Макар не останавливает даже, только кричит что-то о том, что я рехнулась. Может, оно и так, но сейчас мне плевать совершенно. Обуваюсь, накидываю плащ, не застегивая, цепляю ремешок сумки на плечо и выхожу из этой квартиры, хлопнув дверью.
Лифт ждать не хочу, даже несмотря на то, что я с вещами. Начинаю спускаться по лестнице, и тут ручка дорожной сумки предательски трещит. Я едва успеваю подхватить ее и придержать снизу, чтобы моя одежда и предметы гигиены не разлетелись по всем лестничным пролетам. Выбираюсь-таки на улицу и скидываю не особо нужное барахло на лавочку у подъезда. Я бы и не забирала все это, но не хочу ничего оставлять ему. Ничего! Пусть подавится своей злостью! Кретин! И как я только могла связаться с таким человеком!
Вызываю такси, и за поездку с меня дерут невероятную сумму. Плевать, я даже не соображаю. Главное сейчас — добраться к себе…
И чтобы быстрее кончился этот отвратительный день.
* * *
Будильник заставляет голову трещать по швам. Я отключаю его и бросаю телефон подальше, куда-то в ноги, и он путается в одеяле. Звонит снова, но я не обращаю внимания. Больше всего на свете я не хочу подниматься с кровати и выходить из своего теплого убежища в ужасный неприветливый мир.
У меня больше нет мужчины. Более того, выходит, что я потратила несколько месяцев своей жизни на морального урода, для которого я одна из многих, а мое здоровье и моя жизнь не стоят совсем ничего… И если я бы откинулась на операционном столе, он бы, наверное, не сильно расстроился. Актрис же много, чего переживать, другую найдет. Мне надо было бы уйти из театра сегодня же, но разве Макар не посчитает это моей слабостью? Не решит, что я сбегаю от него?
Да и объективно, в середине сезона я не буду никому нужна. Все роли уже распределены, и меня просто никуда не возьмут. И без денег в Москве остаться — так себе перспектива.

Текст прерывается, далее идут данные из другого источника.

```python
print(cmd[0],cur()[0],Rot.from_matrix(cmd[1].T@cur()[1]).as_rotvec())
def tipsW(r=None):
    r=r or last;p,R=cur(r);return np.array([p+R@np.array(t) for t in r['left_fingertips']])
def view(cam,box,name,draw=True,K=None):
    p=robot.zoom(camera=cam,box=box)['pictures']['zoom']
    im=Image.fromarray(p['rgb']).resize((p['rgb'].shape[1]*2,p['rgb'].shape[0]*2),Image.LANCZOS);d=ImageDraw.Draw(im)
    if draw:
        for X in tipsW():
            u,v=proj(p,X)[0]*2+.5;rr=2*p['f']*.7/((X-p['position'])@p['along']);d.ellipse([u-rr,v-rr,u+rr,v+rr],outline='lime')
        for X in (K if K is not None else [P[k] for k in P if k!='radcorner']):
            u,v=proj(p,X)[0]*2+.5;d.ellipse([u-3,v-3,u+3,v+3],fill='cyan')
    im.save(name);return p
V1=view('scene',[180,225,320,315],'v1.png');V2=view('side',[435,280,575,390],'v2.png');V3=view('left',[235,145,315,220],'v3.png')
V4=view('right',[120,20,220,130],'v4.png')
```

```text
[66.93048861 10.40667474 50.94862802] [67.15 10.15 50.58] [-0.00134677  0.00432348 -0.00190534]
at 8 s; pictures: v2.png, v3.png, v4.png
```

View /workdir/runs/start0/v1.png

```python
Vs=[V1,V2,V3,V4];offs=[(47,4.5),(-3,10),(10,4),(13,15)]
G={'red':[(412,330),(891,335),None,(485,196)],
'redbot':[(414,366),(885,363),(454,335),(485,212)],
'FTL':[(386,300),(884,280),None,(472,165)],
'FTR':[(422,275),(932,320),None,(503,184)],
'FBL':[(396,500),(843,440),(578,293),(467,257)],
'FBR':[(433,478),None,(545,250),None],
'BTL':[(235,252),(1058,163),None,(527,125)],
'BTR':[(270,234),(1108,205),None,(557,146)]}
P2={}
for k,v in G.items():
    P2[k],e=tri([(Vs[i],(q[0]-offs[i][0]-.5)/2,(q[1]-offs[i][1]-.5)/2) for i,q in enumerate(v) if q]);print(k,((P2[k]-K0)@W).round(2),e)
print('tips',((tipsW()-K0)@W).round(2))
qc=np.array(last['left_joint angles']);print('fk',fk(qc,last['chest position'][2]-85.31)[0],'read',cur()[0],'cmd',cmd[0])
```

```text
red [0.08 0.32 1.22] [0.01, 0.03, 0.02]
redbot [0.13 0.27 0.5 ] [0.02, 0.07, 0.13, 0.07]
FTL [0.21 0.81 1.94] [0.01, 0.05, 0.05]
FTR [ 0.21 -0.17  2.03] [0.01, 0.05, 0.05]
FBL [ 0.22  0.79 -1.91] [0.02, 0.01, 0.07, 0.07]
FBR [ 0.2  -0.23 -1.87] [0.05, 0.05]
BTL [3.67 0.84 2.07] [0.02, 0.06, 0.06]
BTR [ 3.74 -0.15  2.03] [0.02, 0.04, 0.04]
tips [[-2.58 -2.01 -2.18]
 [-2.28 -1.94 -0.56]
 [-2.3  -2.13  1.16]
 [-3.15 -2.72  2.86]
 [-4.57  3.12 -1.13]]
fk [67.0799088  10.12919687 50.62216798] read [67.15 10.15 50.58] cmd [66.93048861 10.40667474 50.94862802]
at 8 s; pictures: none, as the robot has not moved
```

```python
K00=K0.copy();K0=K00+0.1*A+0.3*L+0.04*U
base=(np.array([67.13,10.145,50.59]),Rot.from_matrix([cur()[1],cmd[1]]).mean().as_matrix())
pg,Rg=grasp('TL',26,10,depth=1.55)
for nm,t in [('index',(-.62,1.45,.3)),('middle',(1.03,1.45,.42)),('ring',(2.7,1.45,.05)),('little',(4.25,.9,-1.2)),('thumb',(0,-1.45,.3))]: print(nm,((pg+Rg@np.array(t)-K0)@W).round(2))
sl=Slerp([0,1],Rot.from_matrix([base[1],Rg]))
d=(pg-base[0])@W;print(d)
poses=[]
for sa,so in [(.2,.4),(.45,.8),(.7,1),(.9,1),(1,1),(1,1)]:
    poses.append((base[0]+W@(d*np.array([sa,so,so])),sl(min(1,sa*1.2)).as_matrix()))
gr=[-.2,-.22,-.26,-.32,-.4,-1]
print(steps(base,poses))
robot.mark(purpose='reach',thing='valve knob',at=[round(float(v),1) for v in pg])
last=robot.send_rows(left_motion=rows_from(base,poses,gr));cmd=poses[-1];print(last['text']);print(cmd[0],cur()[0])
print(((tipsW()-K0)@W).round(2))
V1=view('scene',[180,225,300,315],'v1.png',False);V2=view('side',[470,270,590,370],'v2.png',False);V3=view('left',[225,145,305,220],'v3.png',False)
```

Поэтому с огромным трудом, но я заставляю себе подняться и пойти в душ. В пробках думаю о том, что теперь надо учиться жить дальше, но прежде нужно принять самое главное решение. Прошлое-то в прошлом, но про ребенка так не скажешь. Новая жизнь только-только зарождается во мне, и необходимо срочно что-то решить.
Маме позвонить? Если честно, я совсем не хочу ее впутывать во все это. За последнее время мама сильно сдала, это началось еще давно, после смерти отца. Тогда я думала, пройдет несколько лет, она поймет, что ее жизнь продолжается, и сможет сойтись с каким-то другим мужчиной. Да, такой любви, как с папой, не вышло бы, но я не хотела, чтобы она добровольно обрекла себя на одиночество. Понимала, что сама уеду в Москву и останусь там любой ценой. А теперь мать совсем одна в нашем городе, и единственная, за кого она еще держится, — это мама Яна, за долгие годы ставшая ей близкой подругой. Так что портить жизнь родительницы своими проблемами я точно не хочу. В театре я, само собой, никому не могу и слова сказать, а больше у меня никого нет.
Торчащий из сумки брелок напоминает, кто еще есть. Нет… Ну нет! Я не приду к нему и не скажу, что беременна от другого! Он не обязан даже просто выслушивать мои проблемы. Наши жизни слишком далеко разошлись, чтобы хоть в какой-то точке пересечься снова. Но к вечеру, после невыносимо сложной репетиции и мучительных примерок для новых костюмов, я уже не вижу иного выхода. Если не поговорю хотя бы с ним, мой мозг лопнет от напряжения.
Ян в дороге, пока мы ехали в его машине в Москву, рассказал о своей стажировке в «Индексе». И что офис его в одной из башен Сити тоже рассказал. Получается, я знаю, где он работает, только что мне это дает?